Coda File System

Re: Very frequent - 'Local inconsistent object'

From: Jan Harkes <jaharkes_at_cs.cmu.edu>
Date: Thu, 17 Apr 2003 16:58:06 -0400
On Thu, Apr 17, 2003 at 03:58:10PM -0400, Matthias Halfmann wrote:
> >http://www.coda.cs.cmu.edu/cgi-bin/viewcvs.cgi/coda/coda-src/vice/codaproc2.cc.diff?r1=4.50&r2=4.51
> 
> There will be server to server replication, is the reliability increased
> by having two replicated servers now? Assuming I can get the data into the

In a way, double replication doesn't really improve reliability all that
much in some ways. If a server crashes due to a software bug, it is
likely that the second one will be brought down as a result of the same
bug. Having two replicas increases the chance on diverging copies and
resolution failures.

On the other hand, having two replicas somehow slightly improves write
performance for clients, which is probably really some deeper rpc2/sftp
issue. And when a server is lost (hacked,maintenance,upgrade) it is a
lot simpler to rebuild. Because all the data is already on-line there is
no need to resort to backup tapes, just create an empty underlying
replica on the reinitialized server and ls -lR will trigger resolution
for all objects in the volume and repopulate the new server.
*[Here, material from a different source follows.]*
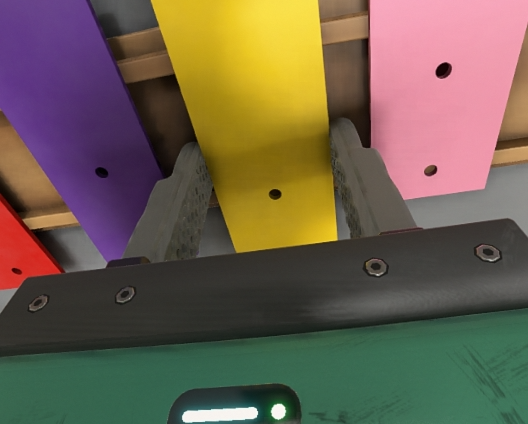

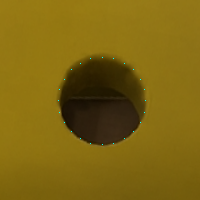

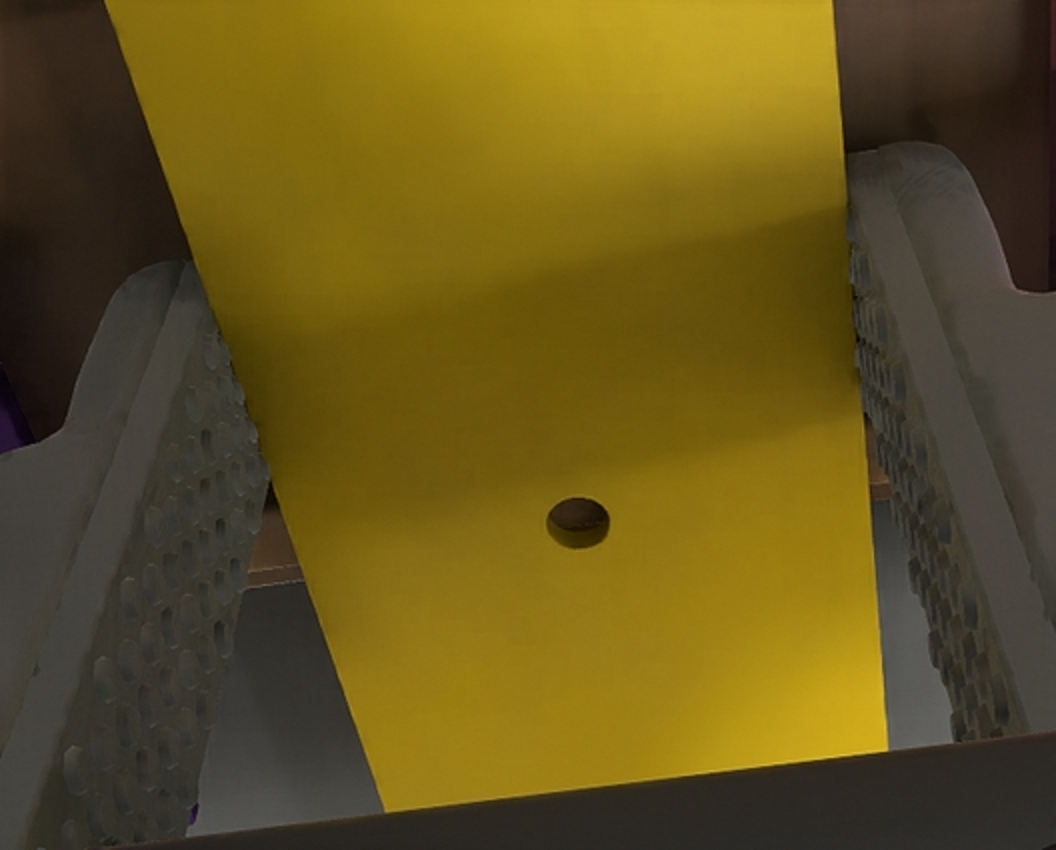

> volume is this something I can expect regularly? Once it is live there
> will be very little data moving from the clients to the servers.

I have the same situation, most web data is static and infrequently
updated. Only the mailinglist archives are refreshed approximately once
every 15 minutes, but only when new mail has arrived.

> Are the fixes only avaliable in cvs?

Yes, the change I pointed out is responsible for declaring conflicts on
mostly innocent directory modifications during reintegration to a volume
with only a single replica. The problem has been around for a long time
(at least 2 years) but doesn't affect volumes with more than one replica
or singly replicated volumes that were created over 2 years ago.

Basically, if you compile your own server, the fix does nothing more
than replacing ReintNormalVCmpNoRes with ReintNormalVCmp. But if you
compile your own server you could just as well build from the current
CVS tree.

Current CVS is using a new 'realm' (or 'cell') abstraction in the Coda
client, and although it seems to be pretty stable on Linux, it has not
been tested that widely and still need some work on Windows and *BSD.

However, the servers haven't changed all that much, except for the pdb
database format changes they mostly have a bunch of resolution and
reintegration related bugs fixed. I found most of those while I was
trying to stress test the new client code.

Our webserver is running a 5.3.20 client, but the backend Coda servers
are built from CVS (just a couple of weeks ago).